= The Augsburg Chalk Circle =

"The Augsburg Chalk Circle" (Der Augsburger Kreidekreis) is a short story written in 1940 by Bertolt Brecht. The story derives from The Chalk Circle, a 14th-century play by Li Xingdao, and can be seen as a "first draft" for Brecht's subsequent play, The Caucasian Chalk Circle.

==Plot==
===Summary===
The story is set during the Thirty Years War. Zingli, a Protestant of means, delays leaving his home in Augsburg until the Catholic forces are plundering the city. His wife spends too much time packing her clothes, and so is forced to flee emptyhanded, leaving the child behind. Their maid, Anna, a simple girl, rescues the child and flees to her brother's farm in the country.

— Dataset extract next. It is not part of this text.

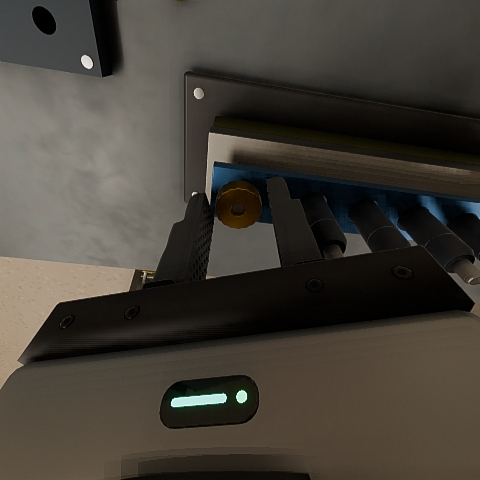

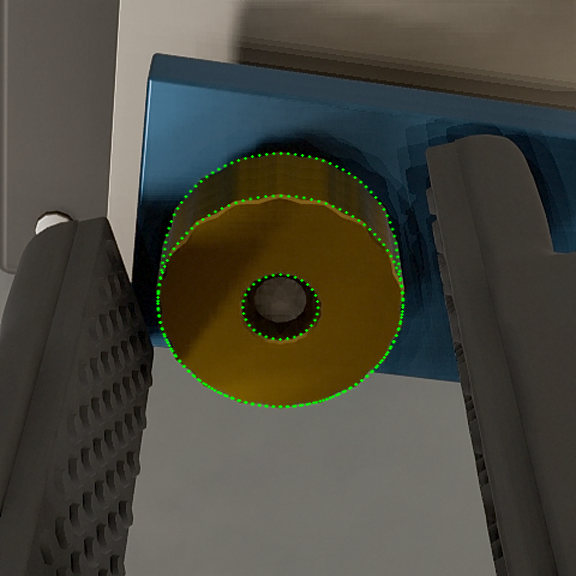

To avoid humiliation as an unwed mother, Anna claims that she is waiting for her husband to return for her. Given the nature of the war, the ruse is plausible for a time, but eventually, to avoid suspicion and possible eviction, she feels compelled to produce a husband. She marries a man who is on his deathbed, expecting to be a widow soon; however, he recovers and she must live with him for a few years.

When the war ends, Frau Zingli returns to reclaim her son. Ignatz Dollinger, a wise judge, cannot determine who is the real mother, so enacts a version of the Judgment of Solomon. The child is placed inside a chalk circle with two ropes tied around him: one in the hands of each claimant. Anna is unwilling to risk harm to the child, so pulls only lightly, while Frau Zingli pulls with force that could have "ripped the child in two." Although Anna appears to have lost the contest, the wise judge rules that, having shown the greater love, Anna is the fit and rightful mother.

===Differences from the original===
While the essential form of the story and its resolution remain the same as in the original play, there are several important differences. Most obviously, the setting is changed from Imperial China to Germany, but the period chosen (the greatest civil war in the turbulent history of that country) has important consequences for the story.

Notably:
- The cause of the conflict is not personal (jealousy), but political (the division between Catholics and Protestants).
- The heroine must engage in a deception to preserve her status in the community.
- The nature of the heroine's claim on the child is changed from biological mother to de facto adoption.
- The just reason to deny the wife's claim is changed from lack of biological status to neglect: she loses control of the child because she is more concerned with her clothes than with her maternal duty.
- The Imperial intervention at the end of the story becomes unnecessary and out of place, and is therefore dropped.